Respirei fundo, tentando conter as lágrimas insistentes. “Então é assim? Você me enxota da sua vida sem razão consistente, me fazendo sentir como a pior das criaturas e agora, meses depois, quando eu finalmente consigo me equilibrar e esquecer a dor que senti por acreditar que tinha encontrado e perdido meu Éden, você chega e pensa que vai me ganhar de novo com um monte de flores?”, soltei num ímpeto. Afinal, esse meu ‘discurso’ estava engasgado há meses. Mas ela parecia não ter dado muita atenção à minha verborragia.
“Nessa minha reclusão, eu pude perceber a mulher maravilhosa que você é e compreender a fundo a sua última mensagem, em que me disse que seria leviano prometer uma relação sem conflitos. Você nunca deixou de ser meu amor”. E nesse momento, a voz foi ficando embargada. “E é justamente por isso que eu estou aqui agora e mandei esses doze buquês pra você.

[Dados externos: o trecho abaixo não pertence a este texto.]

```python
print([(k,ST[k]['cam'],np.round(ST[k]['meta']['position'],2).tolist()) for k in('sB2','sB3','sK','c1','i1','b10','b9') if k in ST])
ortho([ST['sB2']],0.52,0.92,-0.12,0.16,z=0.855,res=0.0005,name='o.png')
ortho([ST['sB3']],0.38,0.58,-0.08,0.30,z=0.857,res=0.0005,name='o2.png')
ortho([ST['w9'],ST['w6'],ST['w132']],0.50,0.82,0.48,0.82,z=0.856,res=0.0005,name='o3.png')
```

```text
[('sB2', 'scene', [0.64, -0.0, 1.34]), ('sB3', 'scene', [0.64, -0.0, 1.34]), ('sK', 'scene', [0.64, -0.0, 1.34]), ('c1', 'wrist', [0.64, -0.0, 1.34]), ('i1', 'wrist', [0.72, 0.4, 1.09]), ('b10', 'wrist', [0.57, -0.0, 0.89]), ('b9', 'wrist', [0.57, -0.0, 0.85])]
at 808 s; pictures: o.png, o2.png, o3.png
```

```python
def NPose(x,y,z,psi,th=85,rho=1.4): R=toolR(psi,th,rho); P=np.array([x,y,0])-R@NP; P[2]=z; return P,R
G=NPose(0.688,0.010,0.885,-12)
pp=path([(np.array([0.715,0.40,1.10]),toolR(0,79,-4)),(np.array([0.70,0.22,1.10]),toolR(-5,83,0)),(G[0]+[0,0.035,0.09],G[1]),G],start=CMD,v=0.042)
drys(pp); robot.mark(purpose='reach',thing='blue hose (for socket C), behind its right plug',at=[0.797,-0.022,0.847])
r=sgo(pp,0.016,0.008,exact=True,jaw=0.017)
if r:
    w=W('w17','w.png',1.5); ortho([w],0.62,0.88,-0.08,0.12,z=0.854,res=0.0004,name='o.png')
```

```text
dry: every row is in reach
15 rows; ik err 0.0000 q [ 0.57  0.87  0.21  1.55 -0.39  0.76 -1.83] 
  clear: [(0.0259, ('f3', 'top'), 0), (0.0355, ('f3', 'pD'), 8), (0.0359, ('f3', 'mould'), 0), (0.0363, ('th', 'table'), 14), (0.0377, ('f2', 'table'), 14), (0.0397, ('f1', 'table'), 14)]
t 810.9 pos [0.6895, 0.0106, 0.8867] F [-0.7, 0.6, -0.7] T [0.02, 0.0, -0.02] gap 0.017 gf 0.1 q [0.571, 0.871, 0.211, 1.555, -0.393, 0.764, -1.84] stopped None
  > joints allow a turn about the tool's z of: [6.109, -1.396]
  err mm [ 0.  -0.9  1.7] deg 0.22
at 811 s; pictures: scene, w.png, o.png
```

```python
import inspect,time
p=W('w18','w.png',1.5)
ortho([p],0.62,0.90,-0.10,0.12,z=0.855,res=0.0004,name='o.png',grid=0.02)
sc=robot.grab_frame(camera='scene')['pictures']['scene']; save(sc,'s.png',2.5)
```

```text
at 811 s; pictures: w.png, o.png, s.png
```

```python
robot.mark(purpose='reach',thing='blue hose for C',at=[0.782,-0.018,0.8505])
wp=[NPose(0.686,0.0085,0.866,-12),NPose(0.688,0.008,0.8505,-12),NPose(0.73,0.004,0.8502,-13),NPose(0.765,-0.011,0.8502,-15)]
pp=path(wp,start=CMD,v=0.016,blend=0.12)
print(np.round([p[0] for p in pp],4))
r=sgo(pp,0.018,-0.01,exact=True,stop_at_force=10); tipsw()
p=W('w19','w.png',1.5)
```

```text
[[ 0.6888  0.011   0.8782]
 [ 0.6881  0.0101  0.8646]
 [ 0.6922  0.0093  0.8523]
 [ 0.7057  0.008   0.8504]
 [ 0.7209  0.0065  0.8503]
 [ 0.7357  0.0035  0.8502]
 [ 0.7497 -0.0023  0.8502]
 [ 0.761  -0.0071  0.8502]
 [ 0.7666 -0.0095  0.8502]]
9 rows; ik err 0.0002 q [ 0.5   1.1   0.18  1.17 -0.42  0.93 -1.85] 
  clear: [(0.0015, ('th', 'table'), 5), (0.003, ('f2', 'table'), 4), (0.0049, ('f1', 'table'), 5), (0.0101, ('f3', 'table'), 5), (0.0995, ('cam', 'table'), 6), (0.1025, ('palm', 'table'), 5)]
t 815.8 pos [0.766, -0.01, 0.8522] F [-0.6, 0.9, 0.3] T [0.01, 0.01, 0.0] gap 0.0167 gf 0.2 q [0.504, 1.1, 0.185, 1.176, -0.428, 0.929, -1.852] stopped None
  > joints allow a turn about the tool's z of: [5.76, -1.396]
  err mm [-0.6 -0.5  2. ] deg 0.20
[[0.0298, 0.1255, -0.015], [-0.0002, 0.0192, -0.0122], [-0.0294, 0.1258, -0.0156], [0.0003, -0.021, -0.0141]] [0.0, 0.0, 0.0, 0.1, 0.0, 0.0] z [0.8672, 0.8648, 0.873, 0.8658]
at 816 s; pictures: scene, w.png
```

Eu queria que você me perdoasse por toda a confusão que eu causei, toda a mágoa que te fiz sentir e que me aceitasse de volta como sua namorada”, uma lágrima saltou repentinamente dos olhos dela. “Que tal terminamos essa conversa naquele restaurante japonês que você adora?”, propôs, tentando enxugar as lágrimas.
O primeiro abraço foi inevitável. Minha armadura foi jogada ao chão com o peso próprio do aço frio. Aquelas palavras, dotadas de sinceridade e humildade, me tocaram mais profundamente que a dor da separação.
Jantamos no japonês e ela me levou para sua casa. Ainda na garagem, ela pediu que eu esperasse um pouco no carro, me estendeu uma venda preta felpuda e, de olhos baixos, me pediu: “Coloca isso. As surpresas ainda não acabaram, meu amor”.
Desci do carro e coloquei a venda. Ela foi me guiando passo a passo até o quarto, num exercício prático de confiança. Em frente à porta, ela parou e disse: “Tire a venda, mas só abra os olhos quando eu disser”. Ouvi o suave ranger da porta e um perfume maravilhoso exalar. “Pode abrir”, ordenou me abraçando pelas costas.
Meus olhos foram se acostumando com a meia luz iluminada por algumas pequenas velas que decoravam o ambiente. Na cama, ao lado das taças e da garrafa de Champagne, um enorme coração desenhado com pétalas vermelhas e nossas iniciais dentro me deixaram boquiaberta.
Ela colocou a nossa trilha sonora para enaltecer ainda mais o momento, abriu a Champagne me convidando a um brinde e me tirou para dançar. “Que nunca mais venhamos a nos separar, meu amor. Prometo te fazer a mulher mais feliz do mundo daqui por diante”, garantiu.
Fizemos amor por longas horas, como era antigamente. Ela ainda guardava na memória cada canto do meu corpo e houve mais cumplicidade do que nunca. Percebemos que o sentimento que nos uniu um dia não morreu, apesar da separação dolorosa. Exercitamos o perdão e compreendemos que o amor supera as diferenças que, muitas vezes, nós mesmos imputamos ao outro com quem convivemos.
Quando existe amor verdadeiro, passa o tempo, passa a dor, vem o perdão e compreendemos que um relacionamento é feito de cessão em via dupla. Que o amor reine incondicionalmente em nossos corações e lares.